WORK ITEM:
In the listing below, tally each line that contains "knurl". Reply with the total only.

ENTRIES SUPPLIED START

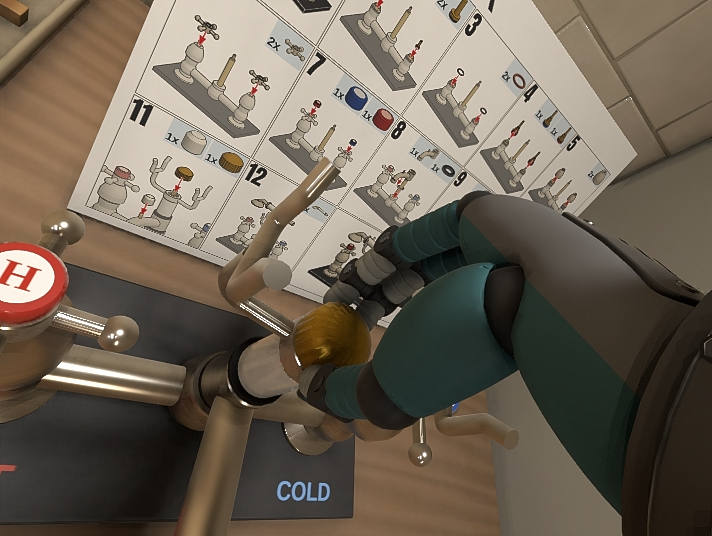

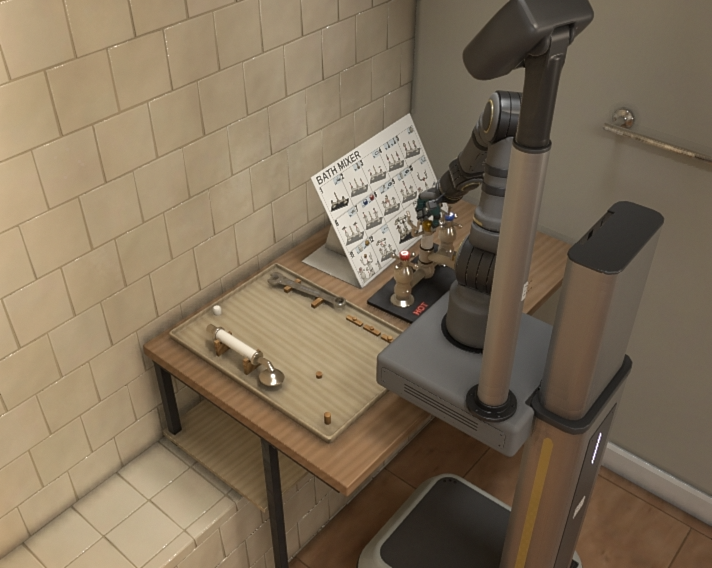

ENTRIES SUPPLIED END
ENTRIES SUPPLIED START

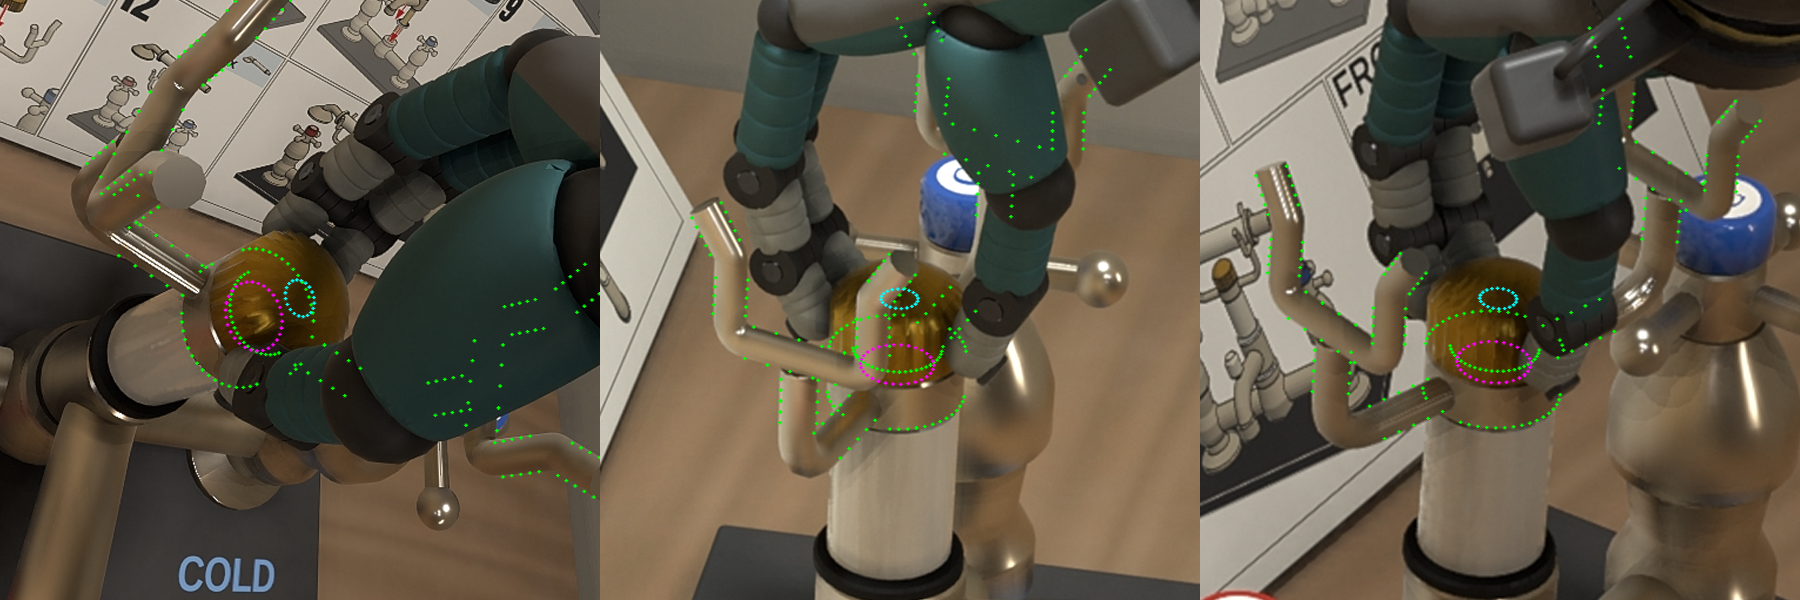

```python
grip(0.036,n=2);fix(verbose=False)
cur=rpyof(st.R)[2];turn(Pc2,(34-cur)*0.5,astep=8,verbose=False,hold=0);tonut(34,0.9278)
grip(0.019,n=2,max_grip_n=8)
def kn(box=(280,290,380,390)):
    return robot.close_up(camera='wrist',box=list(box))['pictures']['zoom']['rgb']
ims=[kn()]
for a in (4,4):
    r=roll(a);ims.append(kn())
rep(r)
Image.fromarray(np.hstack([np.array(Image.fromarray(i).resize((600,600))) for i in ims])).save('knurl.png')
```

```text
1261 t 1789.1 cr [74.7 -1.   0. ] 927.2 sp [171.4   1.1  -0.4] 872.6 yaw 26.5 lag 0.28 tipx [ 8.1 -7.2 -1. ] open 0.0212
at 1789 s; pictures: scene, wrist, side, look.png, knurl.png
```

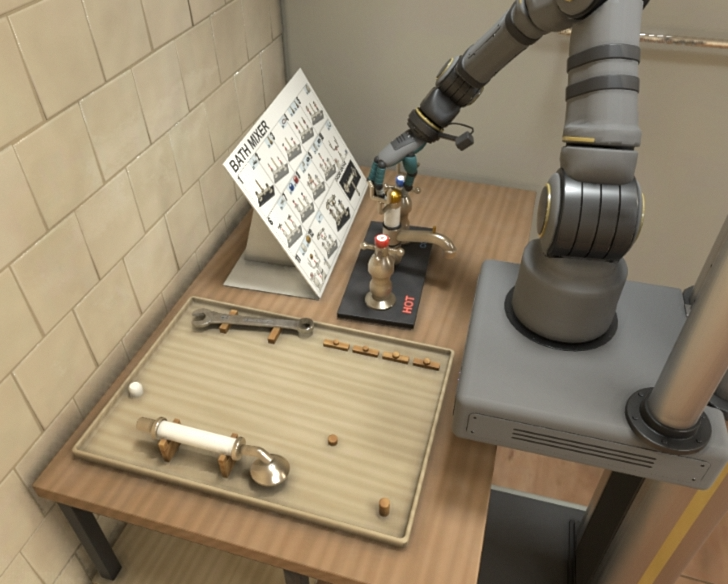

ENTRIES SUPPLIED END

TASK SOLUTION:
2